Dear passer by,
I know what you think you saw. I could tell by the look in your eyes. The curl of your lip. The way you turned to your friend, muttered something, shook your head.
You saw a kid in muddy clothes, pulling violently on a tree branch, shouting and screeching. Little vandal. I’ll bet she’s a handful in the classroom, if she even goes to school.
You saw a Mom standing and watching, phone in hand, taking photographs, laughing. What a terrible parent. Can’t she teach that child to respect nature? Can’t she stop her being so destructive. It’s no wonder the child behaves the way she does.
You saw me.
You saw my daughter.
You saw us out on a walk.
Melon is autistic. She’s 5. She’s had probably the roughest week on record since her diagnosis 10 months ago. Imagine her as a cup which is always half-full of anxiety. Life events, change, the environment and stress help that cup to fill up with anxiety till it overflows. It’s called a meltdown.
You didn’t see a meltdown. The meltdown happened yesterday, and the day before, and this evening.
We did that same walk yesterday. If you’d been there, you’d have seen Melon screaming, wearing shorts because she couldn’t bear the feeling of clothes on her legs. You’d have seen her constantly dropping to her knees to obsessively touch the floor and her ankles – it’s a ritualised behaviour that she uses to try and manage her anxiety. You’d have seen me powerless to stop except by hugging her tight and wrapping my coat around her like a shield.
You’d also have seen Melon refusing to turn round and go home, because she loves to walk. She loves to pick blackberries. She loves nature. You’d have seen her push herself to do something she wanted, employing every coping mechanism she knew.

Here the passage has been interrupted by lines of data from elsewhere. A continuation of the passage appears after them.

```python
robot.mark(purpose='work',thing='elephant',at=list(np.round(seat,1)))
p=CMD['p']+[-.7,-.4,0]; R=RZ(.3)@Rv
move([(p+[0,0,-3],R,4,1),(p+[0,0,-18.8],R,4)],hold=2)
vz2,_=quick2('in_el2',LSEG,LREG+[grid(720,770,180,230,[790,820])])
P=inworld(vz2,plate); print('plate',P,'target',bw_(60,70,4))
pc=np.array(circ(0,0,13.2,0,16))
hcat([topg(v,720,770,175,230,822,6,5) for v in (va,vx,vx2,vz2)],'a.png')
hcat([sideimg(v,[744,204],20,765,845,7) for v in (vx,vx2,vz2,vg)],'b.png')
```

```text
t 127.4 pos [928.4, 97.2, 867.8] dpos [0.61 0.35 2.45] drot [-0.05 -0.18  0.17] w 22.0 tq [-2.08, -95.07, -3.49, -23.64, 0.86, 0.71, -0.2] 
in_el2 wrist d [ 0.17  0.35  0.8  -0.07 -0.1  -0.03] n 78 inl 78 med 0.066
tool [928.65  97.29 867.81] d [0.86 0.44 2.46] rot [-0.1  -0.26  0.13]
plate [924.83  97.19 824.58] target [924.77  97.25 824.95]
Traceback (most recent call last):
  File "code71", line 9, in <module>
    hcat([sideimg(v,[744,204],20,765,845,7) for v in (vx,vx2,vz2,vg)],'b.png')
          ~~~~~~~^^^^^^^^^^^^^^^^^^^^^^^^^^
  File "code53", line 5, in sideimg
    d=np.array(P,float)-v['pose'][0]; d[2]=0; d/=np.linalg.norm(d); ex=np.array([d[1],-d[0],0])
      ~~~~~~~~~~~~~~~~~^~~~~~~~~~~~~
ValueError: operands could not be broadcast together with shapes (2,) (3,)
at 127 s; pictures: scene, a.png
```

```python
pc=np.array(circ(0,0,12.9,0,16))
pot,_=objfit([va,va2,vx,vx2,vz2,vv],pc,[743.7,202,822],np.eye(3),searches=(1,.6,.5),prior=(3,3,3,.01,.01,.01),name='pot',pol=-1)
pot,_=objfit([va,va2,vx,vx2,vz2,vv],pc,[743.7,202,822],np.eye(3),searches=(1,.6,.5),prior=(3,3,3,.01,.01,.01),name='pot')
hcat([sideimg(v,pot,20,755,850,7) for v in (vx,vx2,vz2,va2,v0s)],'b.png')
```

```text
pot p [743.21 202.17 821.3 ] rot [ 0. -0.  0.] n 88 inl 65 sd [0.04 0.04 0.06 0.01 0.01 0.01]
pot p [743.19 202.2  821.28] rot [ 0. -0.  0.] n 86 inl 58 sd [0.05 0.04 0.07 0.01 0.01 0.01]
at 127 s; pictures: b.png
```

We’ve done that same walk a lot this summer. Melon has been anxious because school has been on a break. She’s been anxious because school is starting again. Her routine is blown to pieces, her sleep has been disrupted. The weather has been too hot, the lights have been too bright. That same walk, has been a thing that gave her a sense of routine. Now do you see why it was so important for us to go on it?
Come back to today.
What did you see? – Melon pulling on that tree. Why? – Because she’s realised that the branch is strong enough to take her weight, and if she leans back she can bounce and swing off it. She is seeking sensory input. Her senses – sight, smell, touch, balance, sound, taste, spatial awareness – need constant stimulation and input, the way a dry, thirsty mouth needs water. This is part of autism. It is more intense when she is anxious. Swinging on the tree helps her get that input. It helps her manage that anxiety. The noises she is making are her expressions of happiness and joy, and her way of creating sound to block out unwanted sounds.
You saw me taking pictures because she was so happy, she’d figured out something that felt good, I wanted to record the moment for my blog.
Melon isn’t ill. We don’t want or need your pity.
Autism isn’t a disease, it’s part of the way Melons brain is wired – part of her neurology. It throws up challenges every day, that require Melon and those who love her to adapt, adjust, innovate, learn new ways to cope and to communicate. Despite the hard parts, Nd the sad parts, I would not wish Melon to be anything other than who or what she is – my beautiful, hard working, determined little girl.
I do wish one thing though. I wish you would read this, understand it, and stop the judgemental looks and comments. Show some understanding, show some acceptance.